Construct functions and gradients from an ensemble of functions.

The EnsembleEvaluator class is responsible for calculating functions and gradients from an ensemble of functions. It leverages the settings defined in an EnOptContext context object to guide the calculations.

The core functionality relies on an evaluator callable, (usually provided by an Evaluator object), which is used to evaluate the individual functions within the ensemble. The evaluator provides the raw function values, which are then processed by the EnsembleEvaluator to produce the final function and gradient estimates.

__init__

__init__(
    context: EnOptContext, evaluator: EvaluatorCallback
) -> None

Initialize the EnsembleEvaluator.

This method sets up the EnsembleEvaluator with the necessary configuration, evaluator, and plugins.

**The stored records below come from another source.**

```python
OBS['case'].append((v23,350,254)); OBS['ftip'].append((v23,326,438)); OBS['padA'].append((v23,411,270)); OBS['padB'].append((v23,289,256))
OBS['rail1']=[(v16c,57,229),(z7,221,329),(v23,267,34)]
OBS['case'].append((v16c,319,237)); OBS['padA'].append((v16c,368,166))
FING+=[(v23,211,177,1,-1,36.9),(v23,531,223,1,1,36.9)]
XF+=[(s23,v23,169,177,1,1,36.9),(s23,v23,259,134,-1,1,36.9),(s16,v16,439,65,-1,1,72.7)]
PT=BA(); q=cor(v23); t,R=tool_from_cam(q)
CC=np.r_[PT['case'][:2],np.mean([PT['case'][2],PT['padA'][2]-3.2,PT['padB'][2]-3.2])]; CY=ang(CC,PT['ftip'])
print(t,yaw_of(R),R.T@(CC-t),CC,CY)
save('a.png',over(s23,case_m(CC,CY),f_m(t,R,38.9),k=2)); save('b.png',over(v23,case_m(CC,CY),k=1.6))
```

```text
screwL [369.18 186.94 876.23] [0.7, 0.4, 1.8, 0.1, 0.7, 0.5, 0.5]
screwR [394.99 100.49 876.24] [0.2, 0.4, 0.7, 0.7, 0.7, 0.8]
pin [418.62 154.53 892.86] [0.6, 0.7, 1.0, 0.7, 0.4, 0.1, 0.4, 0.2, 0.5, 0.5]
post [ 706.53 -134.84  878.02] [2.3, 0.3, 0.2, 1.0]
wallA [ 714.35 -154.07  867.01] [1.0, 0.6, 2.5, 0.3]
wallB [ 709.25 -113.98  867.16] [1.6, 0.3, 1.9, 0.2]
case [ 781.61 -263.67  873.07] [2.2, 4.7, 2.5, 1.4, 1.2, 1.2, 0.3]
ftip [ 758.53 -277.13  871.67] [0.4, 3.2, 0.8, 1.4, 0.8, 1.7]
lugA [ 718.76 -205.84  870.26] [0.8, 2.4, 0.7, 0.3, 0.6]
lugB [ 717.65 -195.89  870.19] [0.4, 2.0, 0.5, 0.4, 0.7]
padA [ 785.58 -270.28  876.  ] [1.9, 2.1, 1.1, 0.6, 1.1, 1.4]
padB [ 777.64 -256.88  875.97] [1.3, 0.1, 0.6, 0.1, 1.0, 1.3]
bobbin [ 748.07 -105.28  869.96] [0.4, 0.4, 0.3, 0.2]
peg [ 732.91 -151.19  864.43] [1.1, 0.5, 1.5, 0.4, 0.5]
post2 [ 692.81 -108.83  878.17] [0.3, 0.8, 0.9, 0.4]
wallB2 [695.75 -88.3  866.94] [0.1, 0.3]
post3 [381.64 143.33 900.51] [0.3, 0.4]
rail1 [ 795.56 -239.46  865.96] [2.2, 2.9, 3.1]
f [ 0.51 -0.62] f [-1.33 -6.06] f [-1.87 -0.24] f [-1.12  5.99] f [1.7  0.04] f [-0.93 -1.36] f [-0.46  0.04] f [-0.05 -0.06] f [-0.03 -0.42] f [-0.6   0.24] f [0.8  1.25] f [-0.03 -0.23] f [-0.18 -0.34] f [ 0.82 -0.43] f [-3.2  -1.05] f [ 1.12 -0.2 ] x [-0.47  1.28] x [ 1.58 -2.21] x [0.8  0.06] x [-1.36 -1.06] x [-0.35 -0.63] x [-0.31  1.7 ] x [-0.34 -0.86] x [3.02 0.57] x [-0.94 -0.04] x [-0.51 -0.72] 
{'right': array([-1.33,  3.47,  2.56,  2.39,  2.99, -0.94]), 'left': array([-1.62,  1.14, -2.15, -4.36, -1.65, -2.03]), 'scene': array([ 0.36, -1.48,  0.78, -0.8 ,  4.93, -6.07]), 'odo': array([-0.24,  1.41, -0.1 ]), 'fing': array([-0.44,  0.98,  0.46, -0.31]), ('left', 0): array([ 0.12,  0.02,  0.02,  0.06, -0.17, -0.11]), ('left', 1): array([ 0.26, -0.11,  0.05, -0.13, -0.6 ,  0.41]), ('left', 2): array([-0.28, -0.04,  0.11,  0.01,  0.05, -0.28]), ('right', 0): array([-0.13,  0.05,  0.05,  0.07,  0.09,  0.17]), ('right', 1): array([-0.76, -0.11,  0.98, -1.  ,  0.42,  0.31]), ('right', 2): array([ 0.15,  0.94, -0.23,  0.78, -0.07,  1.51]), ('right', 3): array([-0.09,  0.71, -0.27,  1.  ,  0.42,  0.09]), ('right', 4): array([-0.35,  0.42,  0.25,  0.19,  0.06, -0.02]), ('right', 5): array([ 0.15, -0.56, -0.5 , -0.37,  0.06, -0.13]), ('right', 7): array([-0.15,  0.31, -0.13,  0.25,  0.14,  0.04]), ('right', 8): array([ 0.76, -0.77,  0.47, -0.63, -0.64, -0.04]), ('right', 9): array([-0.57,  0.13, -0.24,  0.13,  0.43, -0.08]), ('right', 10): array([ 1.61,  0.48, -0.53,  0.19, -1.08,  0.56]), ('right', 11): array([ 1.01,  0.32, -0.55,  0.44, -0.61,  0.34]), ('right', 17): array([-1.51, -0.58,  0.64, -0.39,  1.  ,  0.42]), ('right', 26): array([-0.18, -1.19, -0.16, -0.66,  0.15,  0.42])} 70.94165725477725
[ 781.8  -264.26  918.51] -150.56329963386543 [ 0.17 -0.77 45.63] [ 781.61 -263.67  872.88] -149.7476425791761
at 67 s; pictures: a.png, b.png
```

The context object contains all the settings required for the ensemble evaluation, such as the number of realizations, the function estimators, and the gradient settings. The evaluator callable is usually provide by a Evaluator object. The plugin_manager is used to load the realization filters, function estimators, and samplers.

Parameters:

Name Type Description Default
context EnOptContext

The optimization context object.

required
evaluator EvaluatorCallback

The callable for evaluating individual functions.

required

calculate

calculate(
    variables: NDArray[float64],
    *,
    compute_functions: bool,
    compute_gradients: bool,
) -> tuple[Results, ...]

Evaluate the given variable vectors.

This method calculates functions, gradients, or both, based on the provided variable vectors and the specified flags.

The variables argument can be a single vector or a matrix where each row is a variable vector.

Parameters:

Name Type Description Default
variables NDArray[float64]

The variable vectors to evaluate.

required
compute_functions bool

Whether to calculate functions.

required
compute_gradients bool

Whether to calculate gradients.

required

Returns:

Type Description
tuple[Results, ...]

The results for function evaluations and/or gradient evaluations.